Both times, however, I applauded him very softly when he was announced. He won us the fricking pennant, I thought, where's the appreciation?

From here, Mike Hampton never looked comfortable in New York. He was a salary dump by the Astros and a hired gun for the Mets. He was the ace we desperately needed who took a little time to live up to his previous notices (sound familiar?) but when we required a step up in class, he generally gave it to us. He did it in the heart of the regular season, he didn't do it against the Giants or Yankees in the postseason, but he sure as hell did it against the Cardinals. You could argue Alfonzo or Perez or Zeile could have been NLCS MVP, but you couldn't argue with Hampton.

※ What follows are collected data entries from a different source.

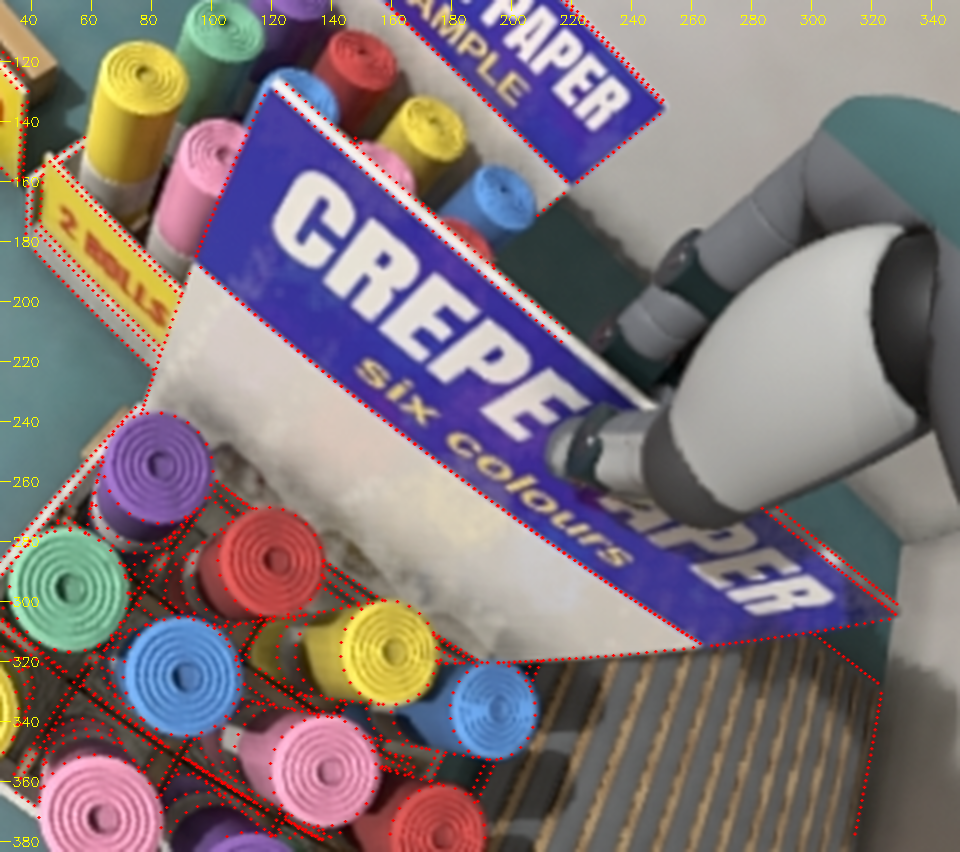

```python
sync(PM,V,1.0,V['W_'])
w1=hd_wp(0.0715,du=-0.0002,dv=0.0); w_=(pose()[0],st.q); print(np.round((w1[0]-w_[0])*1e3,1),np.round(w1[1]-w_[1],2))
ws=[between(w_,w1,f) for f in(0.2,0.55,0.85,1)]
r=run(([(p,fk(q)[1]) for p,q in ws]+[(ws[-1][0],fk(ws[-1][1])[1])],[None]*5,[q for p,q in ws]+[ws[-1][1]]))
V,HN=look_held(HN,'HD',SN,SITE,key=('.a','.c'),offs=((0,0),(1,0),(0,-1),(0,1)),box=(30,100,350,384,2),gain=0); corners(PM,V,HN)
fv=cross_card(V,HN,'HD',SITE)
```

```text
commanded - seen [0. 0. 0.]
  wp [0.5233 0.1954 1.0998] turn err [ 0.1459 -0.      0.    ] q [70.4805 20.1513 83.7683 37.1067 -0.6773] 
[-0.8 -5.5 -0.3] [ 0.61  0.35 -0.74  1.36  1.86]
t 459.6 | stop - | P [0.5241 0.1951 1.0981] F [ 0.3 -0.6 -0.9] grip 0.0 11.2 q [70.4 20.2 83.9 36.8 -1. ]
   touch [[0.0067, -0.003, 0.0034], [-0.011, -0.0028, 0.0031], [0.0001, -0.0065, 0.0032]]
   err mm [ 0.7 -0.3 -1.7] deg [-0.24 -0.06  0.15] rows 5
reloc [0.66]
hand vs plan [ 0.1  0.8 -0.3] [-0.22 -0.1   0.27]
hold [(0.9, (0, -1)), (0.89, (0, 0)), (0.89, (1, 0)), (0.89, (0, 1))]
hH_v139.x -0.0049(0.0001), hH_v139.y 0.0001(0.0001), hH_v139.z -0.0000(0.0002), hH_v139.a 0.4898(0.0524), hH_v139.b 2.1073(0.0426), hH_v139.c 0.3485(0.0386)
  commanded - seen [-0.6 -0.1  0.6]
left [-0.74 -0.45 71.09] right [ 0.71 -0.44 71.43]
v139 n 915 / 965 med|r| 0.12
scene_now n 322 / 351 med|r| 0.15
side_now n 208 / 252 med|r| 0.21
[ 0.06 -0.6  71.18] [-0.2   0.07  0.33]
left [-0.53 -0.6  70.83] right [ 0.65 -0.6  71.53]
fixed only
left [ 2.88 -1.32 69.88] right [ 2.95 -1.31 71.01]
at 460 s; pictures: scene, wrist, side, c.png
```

Then he left as a free agent, signed an enormous contract somewhere else and insulted our intelligence some by implying he wasn't lured to Denver by $121 million over eight seasons, the eighth of them playing out as we speak. I recall the Mets making him an extravagant offer that was blown out of the water by Colorado's. I forget the exact numbers, but I don't think we were going beyond six years or much above $100 million.

Real bang for the buck that would have been.

Mike Hampton was never a terribly sympathetic figure in a Mets uniform. For some reason it irked me that one time he sat on the bench in a Cleveland Browns helmet, as if he wished he were in another place, in another sport. The football mentality, if he had one, should have been shown in some other way, like retaliating for Piazza and the bat shard in Game Two of the World Series. But that was all background noise to his Mets legacy in my mind. The main attraction was that NLCS performance, that clinching game, that pennant, still the last one earned by a Mets team at Shea Stadium. That alone should get you a hall pass to say all kinds of silly things about all kinds of silly schools.

If he's remembered by the Shea crowd tonight, eight years later, it won't be with fondness. But listen closely after he's introduced. You'll hear one fleeting round of very soft applause before he is treated like any other Brave.

And if he's languishing again on the DL come September 28, he's welcome back on my watch for the final weekend. He can take Ryan's place.

I have been reminded that the late Tug McGraw closed out an NLCS for the Mets at Shea in 1973. He remained pretty popular in Queens for the rest of his life, though like Jesse Orosco, who finished off the Astros in Houston in 1986, he was traded away one season later.